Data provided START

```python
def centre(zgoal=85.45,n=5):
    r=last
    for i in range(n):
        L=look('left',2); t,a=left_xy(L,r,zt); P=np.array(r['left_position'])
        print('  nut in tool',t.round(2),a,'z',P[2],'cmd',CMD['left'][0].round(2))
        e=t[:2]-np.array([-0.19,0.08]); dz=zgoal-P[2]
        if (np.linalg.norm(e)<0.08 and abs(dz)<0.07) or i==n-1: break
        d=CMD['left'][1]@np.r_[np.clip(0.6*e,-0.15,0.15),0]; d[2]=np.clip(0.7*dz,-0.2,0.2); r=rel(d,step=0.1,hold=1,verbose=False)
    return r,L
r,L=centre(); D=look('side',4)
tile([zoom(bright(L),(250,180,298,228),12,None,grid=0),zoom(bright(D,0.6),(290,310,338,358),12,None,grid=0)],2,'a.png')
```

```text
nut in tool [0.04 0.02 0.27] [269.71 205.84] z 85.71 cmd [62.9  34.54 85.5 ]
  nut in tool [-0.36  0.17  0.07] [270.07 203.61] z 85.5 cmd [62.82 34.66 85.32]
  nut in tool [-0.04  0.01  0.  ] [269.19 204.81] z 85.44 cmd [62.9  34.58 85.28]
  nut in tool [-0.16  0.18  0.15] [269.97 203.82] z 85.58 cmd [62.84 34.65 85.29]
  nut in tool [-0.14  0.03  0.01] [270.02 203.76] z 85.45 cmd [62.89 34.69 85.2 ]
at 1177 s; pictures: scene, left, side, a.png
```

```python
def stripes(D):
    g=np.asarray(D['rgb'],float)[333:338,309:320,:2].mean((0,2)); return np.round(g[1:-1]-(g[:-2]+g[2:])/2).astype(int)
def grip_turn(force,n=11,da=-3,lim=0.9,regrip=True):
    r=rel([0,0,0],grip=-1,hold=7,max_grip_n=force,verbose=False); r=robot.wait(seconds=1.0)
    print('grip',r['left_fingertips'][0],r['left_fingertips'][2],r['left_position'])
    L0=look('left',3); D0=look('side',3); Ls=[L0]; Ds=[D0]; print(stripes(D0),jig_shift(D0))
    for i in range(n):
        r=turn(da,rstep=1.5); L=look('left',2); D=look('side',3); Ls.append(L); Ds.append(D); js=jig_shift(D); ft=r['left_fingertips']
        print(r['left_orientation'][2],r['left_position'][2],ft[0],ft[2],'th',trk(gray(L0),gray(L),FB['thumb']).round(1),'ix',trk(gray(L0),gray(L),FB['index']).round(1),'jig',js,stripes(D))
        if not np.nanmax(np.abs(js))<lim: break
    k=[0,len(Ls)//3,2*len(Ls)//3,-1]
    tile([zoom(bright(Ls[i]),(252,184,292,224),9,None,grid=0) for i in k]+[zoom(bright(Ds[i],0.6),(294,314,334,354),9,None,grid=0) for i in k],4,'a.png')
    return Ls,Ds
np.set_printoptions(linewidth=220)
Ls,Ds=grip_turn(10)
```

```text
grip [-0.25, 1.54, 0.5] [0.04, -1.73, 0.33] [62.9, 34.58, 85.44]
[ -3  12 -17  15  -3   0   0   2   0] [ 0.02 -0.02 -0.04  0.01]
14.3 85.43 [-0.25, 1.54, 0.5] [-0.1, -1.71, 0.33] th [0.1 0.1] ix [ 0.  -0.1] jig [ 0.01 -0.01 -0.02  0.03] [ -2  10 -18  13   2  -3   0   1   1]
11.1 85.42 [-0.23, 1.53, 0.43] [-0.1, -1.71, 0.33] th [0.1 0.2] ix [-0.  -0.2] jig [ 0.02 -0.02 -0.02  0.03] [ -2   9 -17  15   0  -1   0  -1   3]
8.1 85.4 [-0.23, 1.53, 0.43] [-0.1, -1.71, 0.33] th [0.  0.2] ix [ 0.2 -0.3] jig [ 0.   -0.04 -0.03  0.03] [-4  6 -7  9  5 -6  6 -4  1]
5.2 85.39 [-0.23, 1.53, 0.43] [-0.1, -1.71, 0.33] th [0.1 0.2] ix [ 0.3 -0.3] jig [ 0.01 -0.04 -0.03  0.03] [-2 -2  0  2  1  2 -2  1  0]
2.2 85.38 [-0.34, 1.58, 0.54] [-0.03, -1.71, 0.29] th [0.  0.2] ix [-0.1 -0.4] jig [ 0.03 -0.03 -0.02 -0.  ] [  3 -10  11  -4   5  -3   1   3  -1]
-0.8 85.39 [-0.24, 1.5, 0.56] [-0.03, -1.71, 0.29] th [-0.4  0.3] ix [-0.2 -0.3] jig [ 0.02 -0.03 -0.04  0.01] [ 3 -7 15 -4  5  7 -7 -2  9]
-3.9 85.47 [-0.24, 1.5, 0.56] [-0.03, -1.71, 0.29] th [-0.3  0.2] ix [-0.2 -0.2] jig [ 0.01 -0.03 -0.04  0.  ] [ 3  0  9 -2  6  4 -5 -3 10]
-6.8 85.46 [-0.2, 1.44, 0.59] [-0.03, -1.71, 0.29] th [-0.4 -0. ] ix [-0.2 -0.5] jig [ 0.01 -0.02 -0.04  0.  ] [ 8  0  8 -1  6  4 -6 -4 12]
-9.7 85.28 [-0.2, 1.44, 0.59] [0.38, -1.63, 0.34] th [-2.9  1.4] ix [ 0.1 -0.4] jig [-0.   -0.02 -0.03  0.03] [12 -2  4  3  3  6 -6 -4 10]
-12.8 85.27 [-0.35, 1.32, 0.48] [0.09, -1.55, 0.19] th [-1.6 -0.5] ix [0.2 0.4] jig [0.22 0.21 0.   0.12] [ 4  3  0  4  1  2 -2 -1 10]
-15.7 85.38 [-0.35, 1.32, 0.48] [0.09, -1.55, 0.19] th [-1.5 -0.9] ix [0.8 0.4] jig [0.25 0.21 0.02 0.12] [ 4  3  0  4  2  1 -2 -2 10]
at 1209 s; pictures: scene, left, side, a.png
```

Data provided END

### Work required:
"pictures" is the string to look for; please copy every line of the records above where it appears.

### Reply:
at 1177 s; pictures: scene, left, side, a.png
at 1209 s; pictures: scene, left, side, a.png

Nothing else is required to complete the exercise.